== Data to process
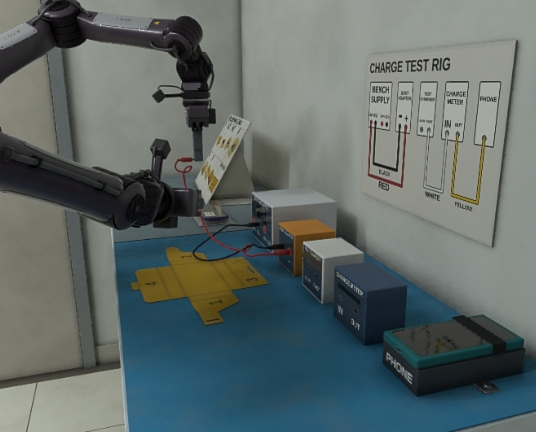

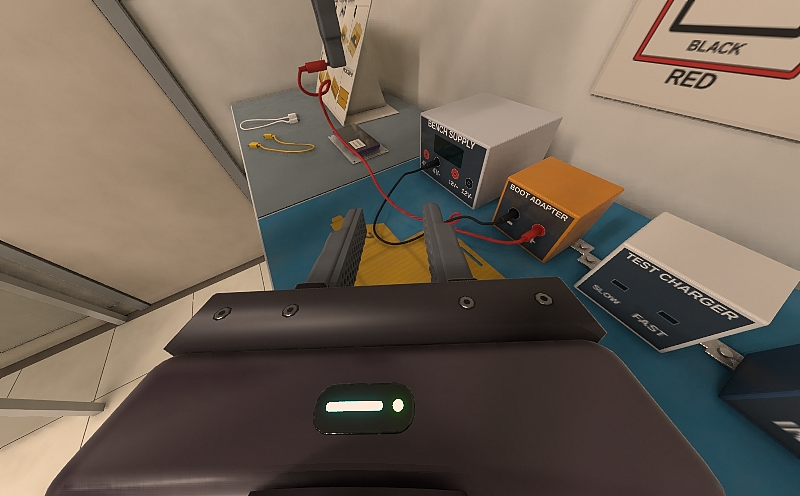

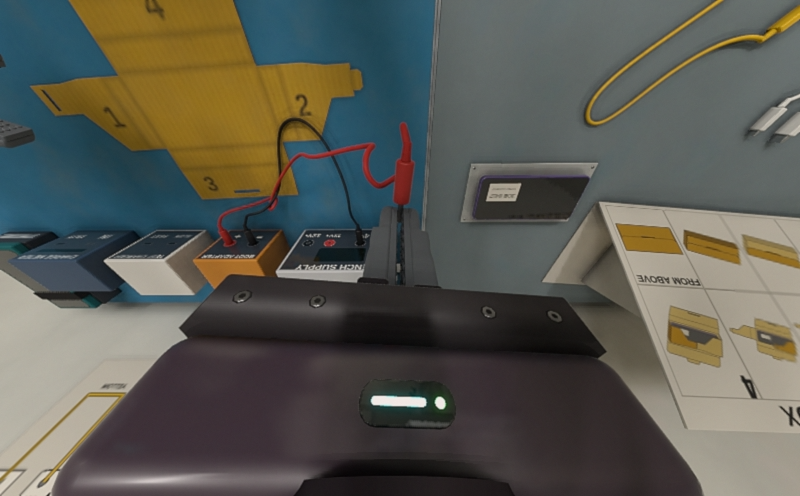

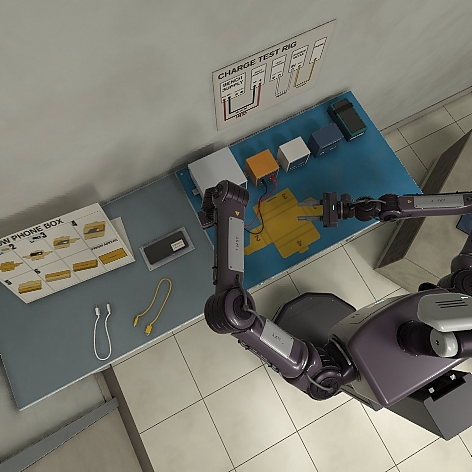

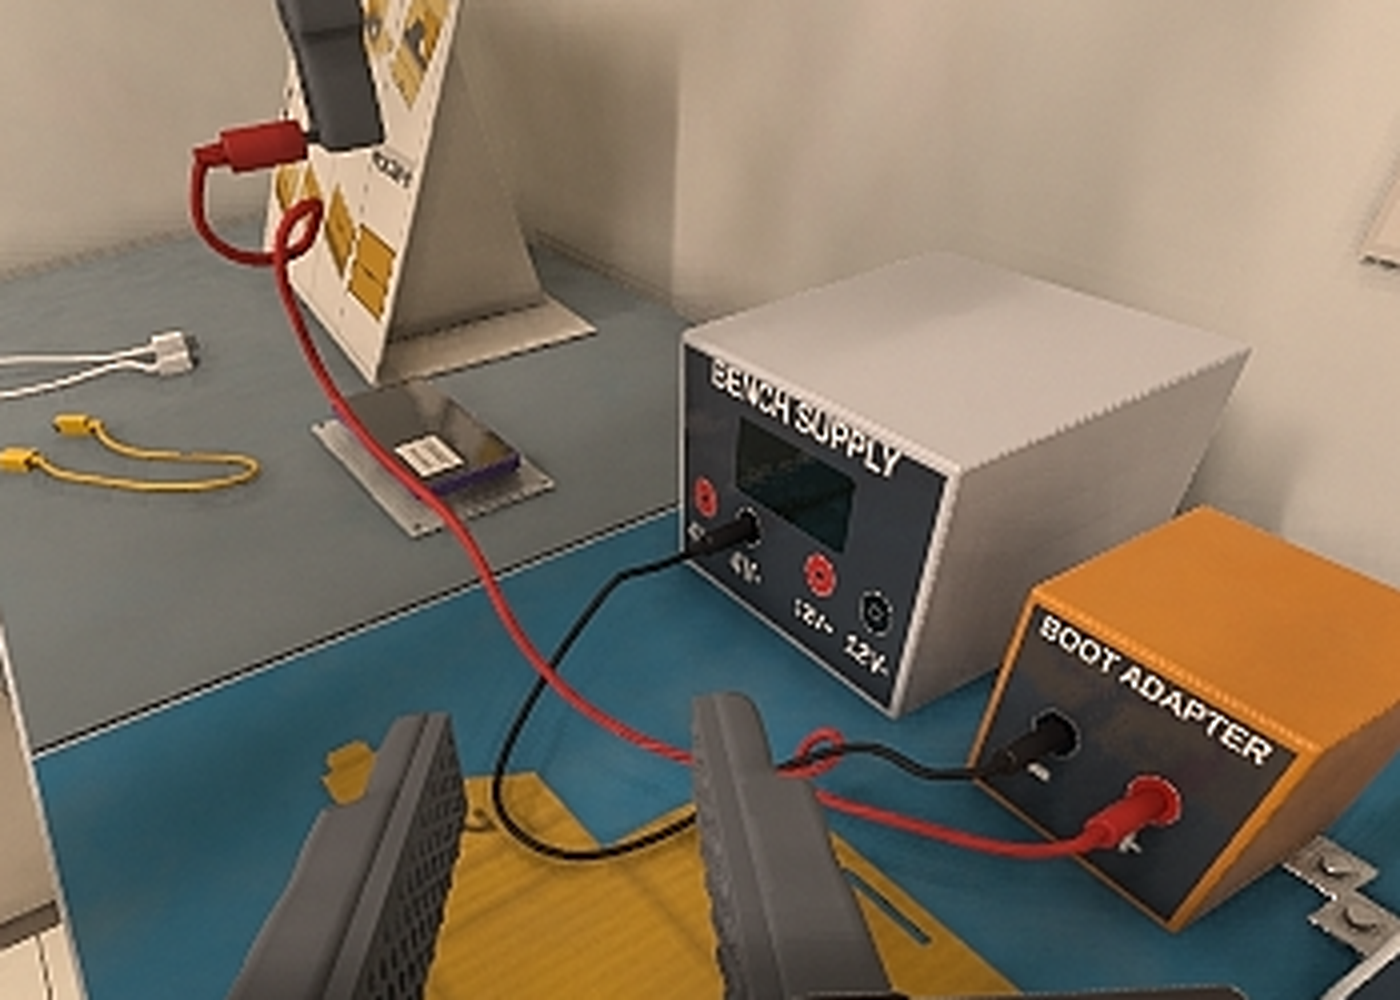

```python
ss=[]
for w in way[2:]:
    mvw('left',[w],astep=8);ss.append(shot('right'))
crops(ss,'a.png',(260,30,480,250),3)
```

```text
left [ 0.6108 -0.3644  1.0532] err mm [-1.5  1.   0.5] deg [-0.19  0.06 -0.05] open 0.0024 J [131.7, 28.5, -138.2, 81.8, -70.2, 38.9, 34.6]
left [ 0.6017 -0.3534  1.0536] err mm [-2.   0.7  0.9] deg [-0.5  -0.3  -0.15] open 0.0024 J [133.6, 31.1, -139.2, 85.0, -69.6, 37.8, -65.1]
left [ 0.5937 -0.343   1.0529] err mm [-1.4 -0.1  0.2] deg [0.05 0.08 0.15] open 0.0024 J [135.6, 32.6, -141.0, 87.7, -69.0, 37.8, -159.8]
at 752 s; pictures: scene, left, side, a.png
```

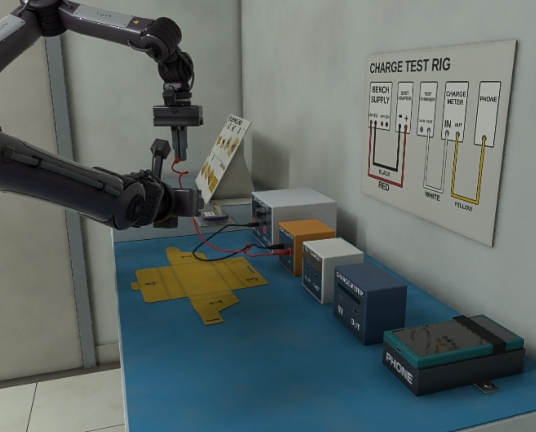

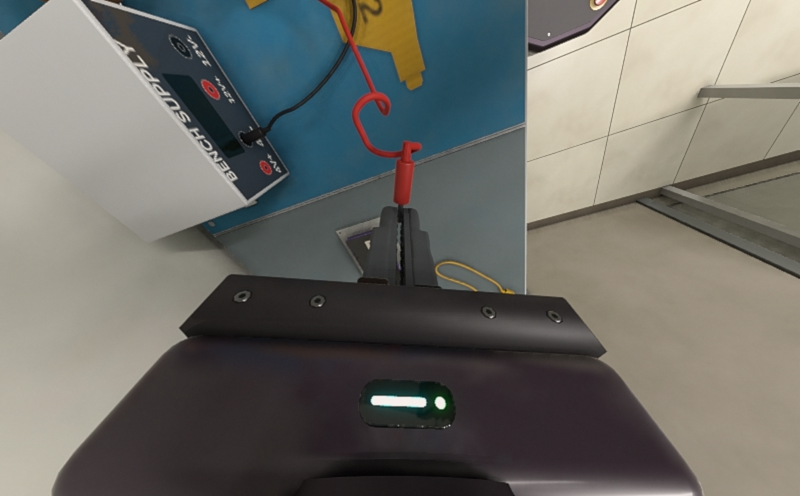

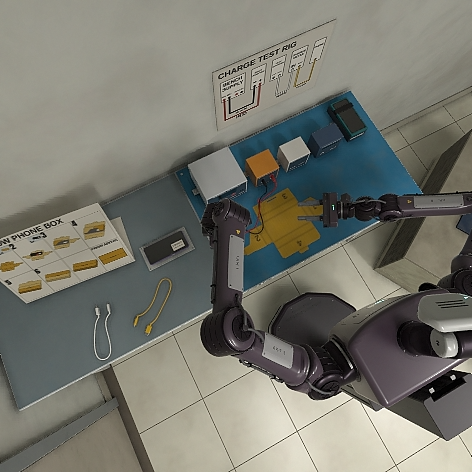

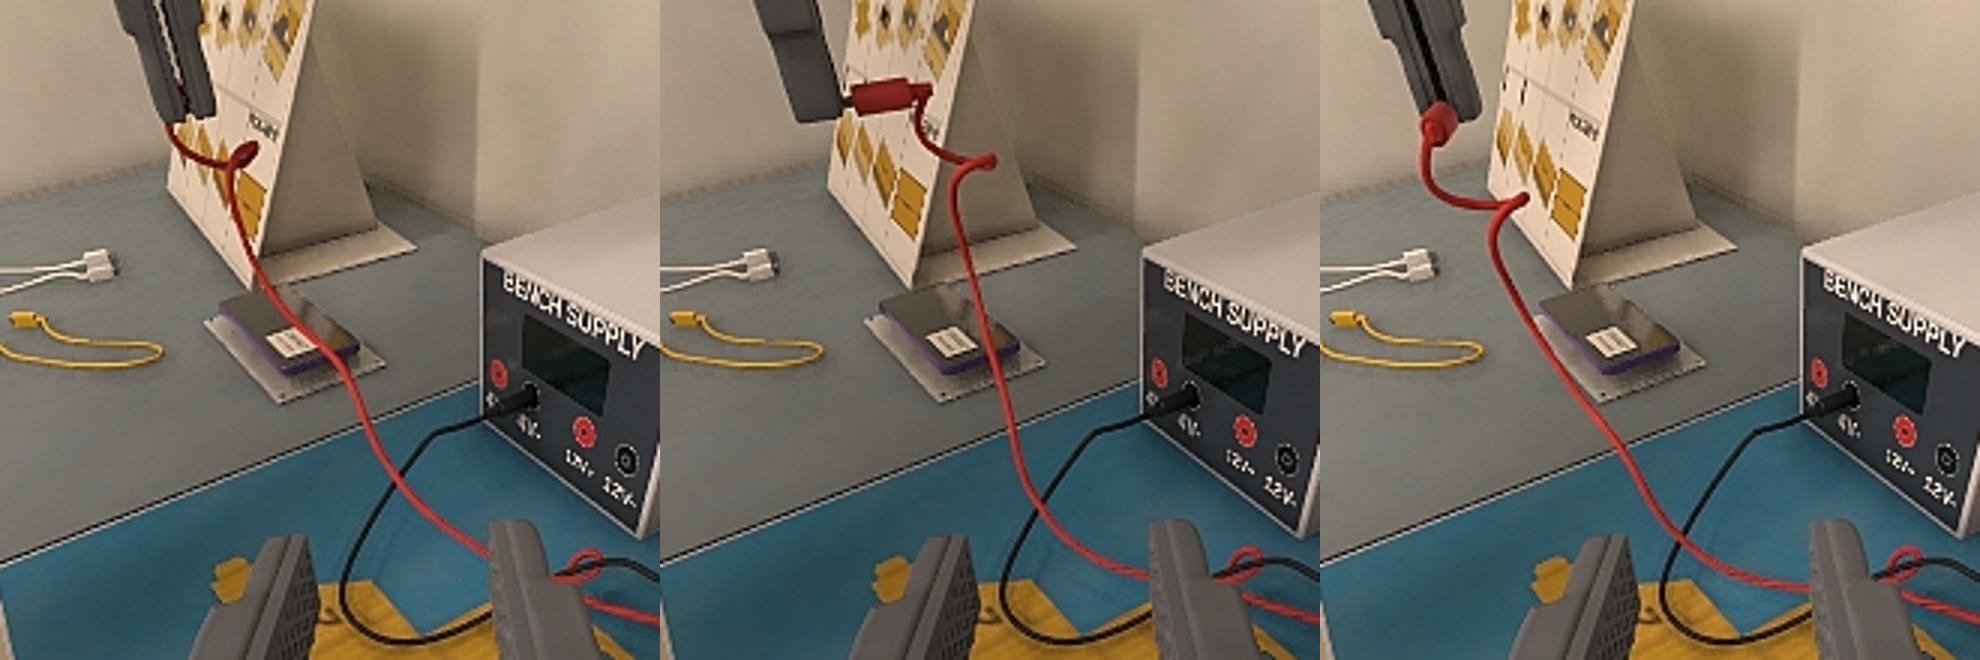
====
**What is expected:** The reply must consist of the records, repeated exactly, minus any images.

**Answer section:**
```python
ss=[]
for w in way[2:]:
    mvw('left',[w],astep=8);ss.append(shot('right'))
crops(ss,'a.png',(260,30,480,250),3)
```

```text
left [ 0.6108 -0.3644  1.0532] err mm [-1.5  1.   0.5] deg [-0.19  0.06 -0.05] open 0.0024 J [131.7, 28.5, -138.2, 81.8, -70.2, 38.9, 34.6]
left [ 0.6017 -0.3534  1.0536] err mm [-2.   0.7  0.9] deg [-0.5  -0.3  -0.15] open 0.0024 J [133.6, 31.1, -139.2, 85.0, -69.6, 37.8, -65.1]
left [ 0.5937 -0.343   1.0529] err mm [-1.4 -0.1  0.2] deg [0.05 0.08 0.15] open 0.0024 J [135.6, 32.6, -141.0, 87.7, -69.0, 37.8, -159.8]
at 752 s; pictures: scene, left, side, a.png
```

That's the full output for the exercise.